As part of the subtropical urban ecosystem, evergreen trees play an irreplaceable role in ecological service functions such as carbon fixation and oxygen release, air purification, temperature and moisture regulation, and soil and water conservation [1]. Compared with deciduous trees, the average carbon sequestration capacity per unit area of evergreen trees exceeds 0.6 g/m2∙d, and the dust retention capacity is several-fold to dozens of times higher [2,3]. At the same time, evergreen trees increase the relative humidity of the air over forest land by 7% compared with that over non-forest land in winter [4], effectively improving the urban microclimate. In addition, the aesthetic value of evergreen trees in urban areas should not be ignored. Evergreen trees effectively fill the gaps in the urban vegetation landscape when deciduous trees enter dormancy in winter.

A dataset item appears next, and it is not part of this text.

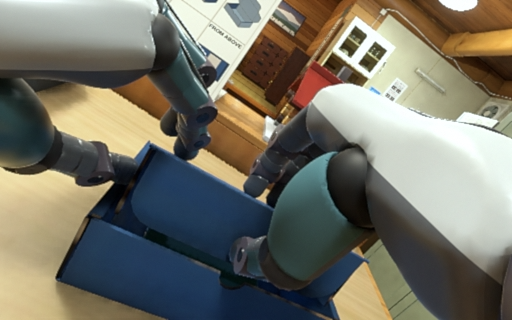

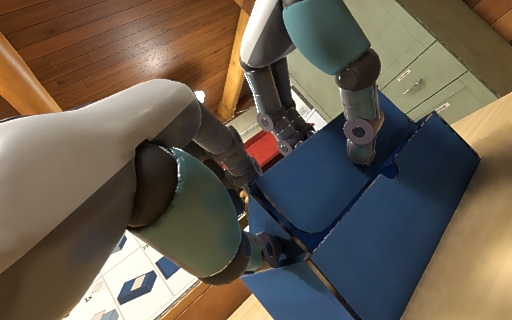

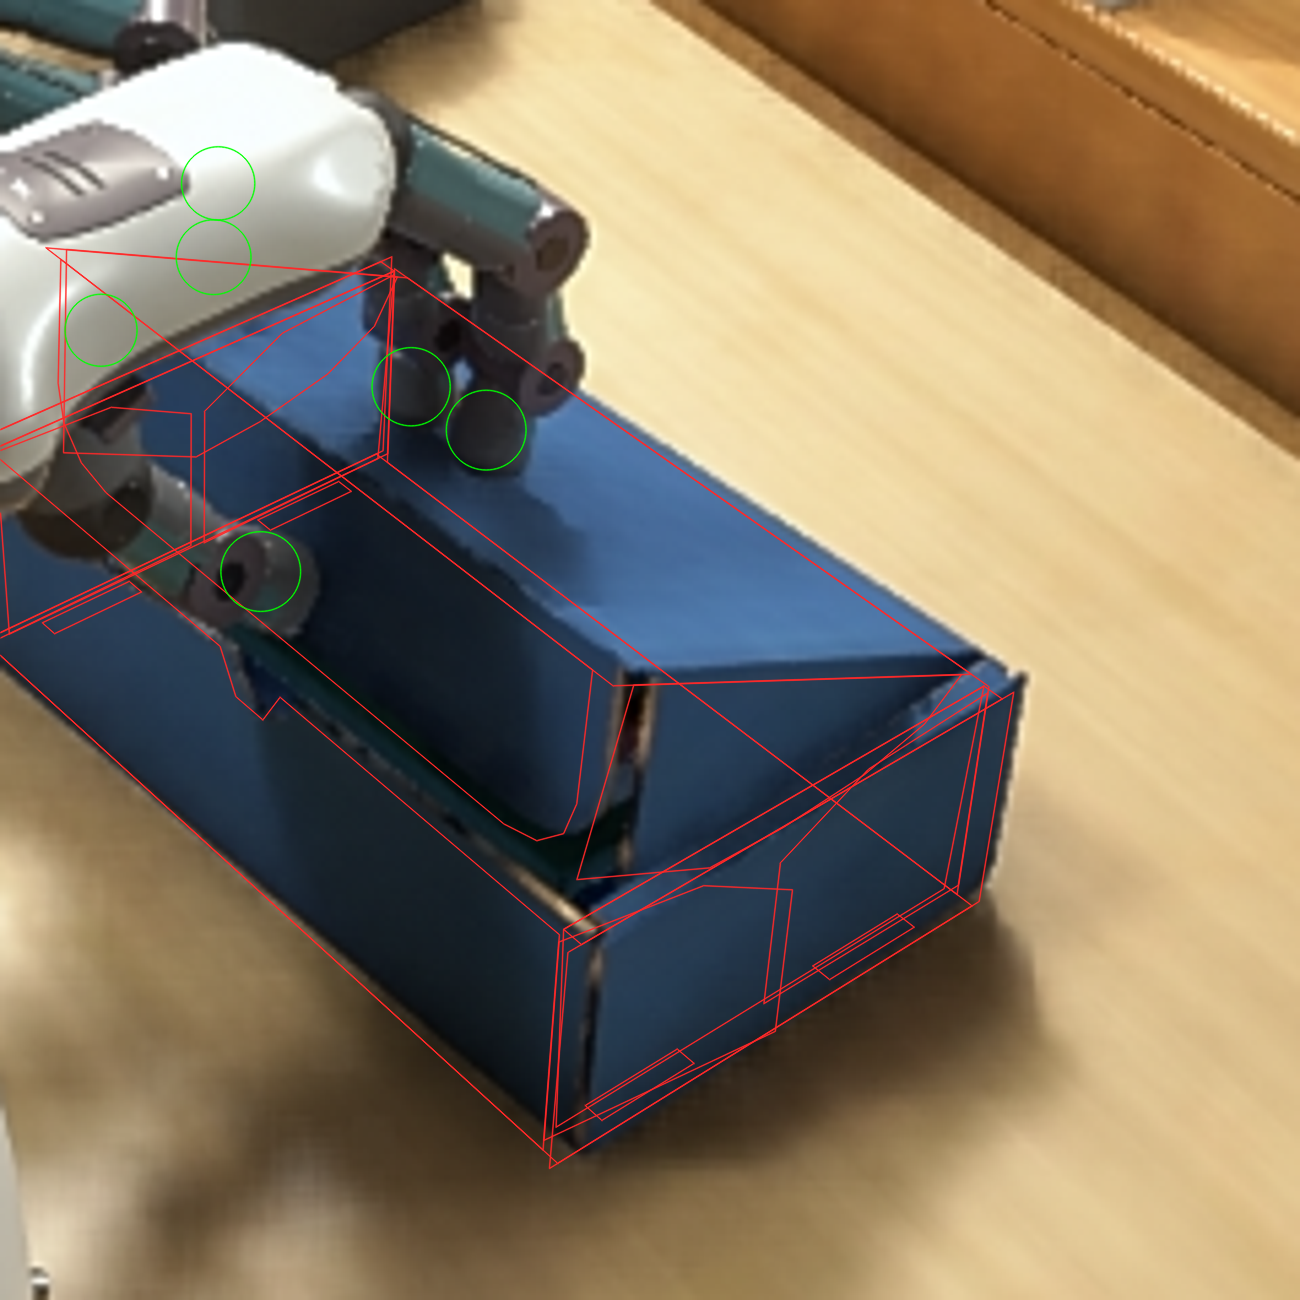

However, the ecological and landscape values of evergreen trees vary according to their spatiotemporal distribution; the differences therein have an effect on growth status analyses, the overall planning of urban vegetation, and urban ecological environmental management. For air purification in the center of a city, urban evergreen trees play a greater role than evergreen trees far from the urban area. Moreover, from the perspective of the evolution of time dynamics, young trees whose growth requires more organic matter have a stronger carbon fixation capacity than mature trees [5]. Therefore, it is necessary to obtain spatiotemporal distribution information on urban evergreen trees.
Currently, urban green-space planning management is uncoordinated in most parts of China, which leads to inaccurate information regarding the distribution of evergreen trees [6]. Meanwhile, traditional forest survey methods are time-consuming and laborious, and the accuracy of the information is poor [7]. Remote sensing offers an efficient means to obtain characteristic vegetation information, as the method can be used repeatedly to monitor large areas in a short amount of time with low cost [8,9,10].

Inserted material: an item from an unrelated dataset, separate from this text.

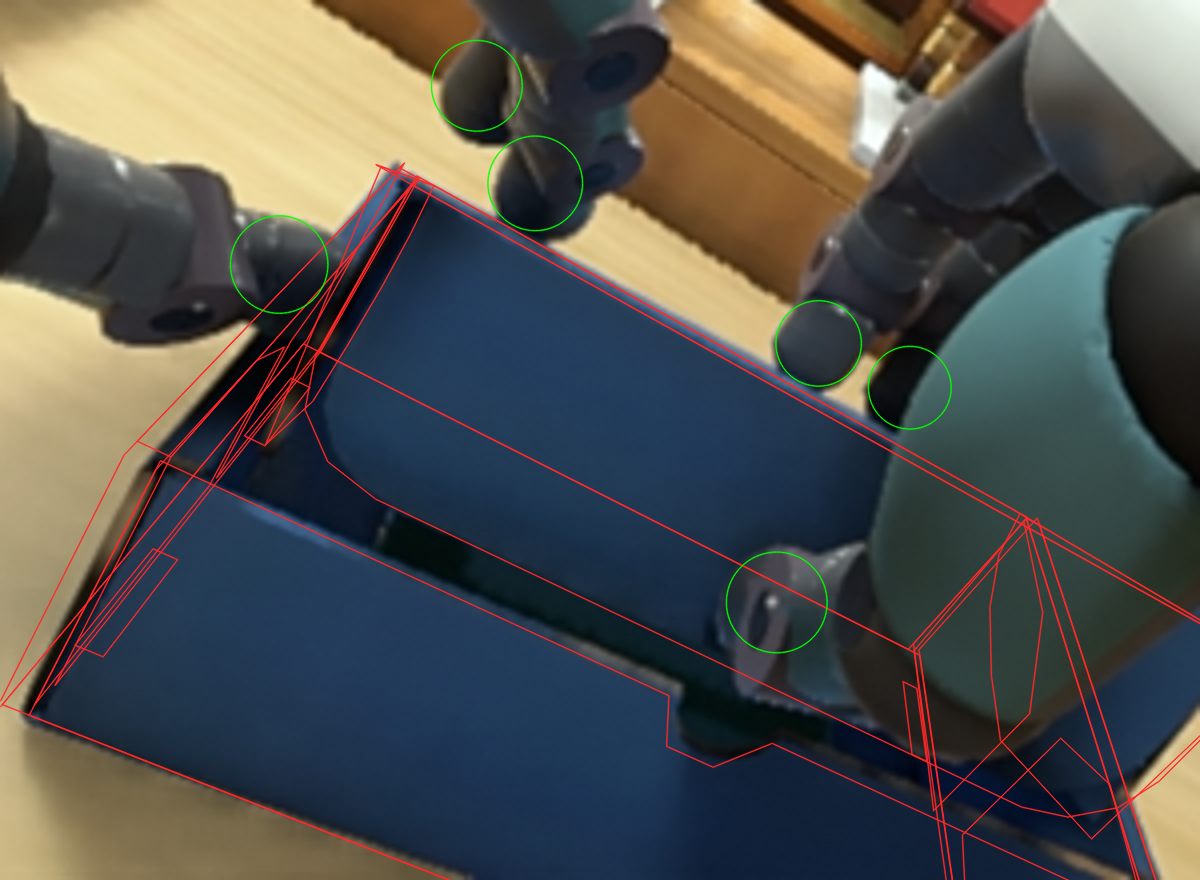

Existing vegetation information extraction methods based on remote sensing can be categorized into two types. The first type extracts the required characteristic vegetation information by remote-sensing classification based on the spectral characteristics of ground object imagery in key phenological periods [11,12,13,14,15,16,17]. Due to the convenience provided by obtaining data using a single-phase classification method, this approach has been used widely in a regional land-use classification research [18,19,20]. In general, different types of vegetation on the underlying surface have similar spectral characteristics. For example, there is some spectral confusion between forest plantations and farmland, as a result of the regular planting shape [21]. Consequently, the single-image classification method has some uncertainty associated with its findings.
The second remote-sensing type involves extracting vegetation information using multi-temporal or time-series remote-sensing data according to the growth characteristics of vegetation throughout the phenological cycle [22,23,24,25,26,27,28,29]. This method simultaneously utilizes the multi-spectral and multi-temporal information of remote-sensing images, and makes full use of the characteristic vegetation phenology change, improving the extraction accuracy. Additionally, this approach relies on continuous time-series remote-sensing datasets. For example, the revisiting period of MODIS (Moderate Resolution Imaging Spectroradiometer) is short, on the order of one to two days, which enables the continuous monitoring of the global land surface; as such, it has become the main data source for time-series vegetation extraction. The low spatial resolution of MODIS data is generally suitable for the extraction of forest or crop information on a large scale or for areas with simple land-cover types [30]. However, the classification accuracy is usually low for areas with complex vegetation types [31,32]. In contrast, Landsat’s resolution (30 m) meets the accuracy requirements for vegetation classification. However, due to the long revisiting period (16 days), the data are more easily affected by cloud cover, which limits time-series continuity [33,34]. Regarding these issues, many researchers have attempted to obtain high spatial resolution and multi-temporal remote-sensing images by means of multi-source data fusion. However, the existing data fusion approaches fill the gaps in values from neighboring available pixels by assuming that different periods of satellite imagery have unchanged land-cover types, thus contradicting the purpose of identifying land-cover changes over time [35,36,37].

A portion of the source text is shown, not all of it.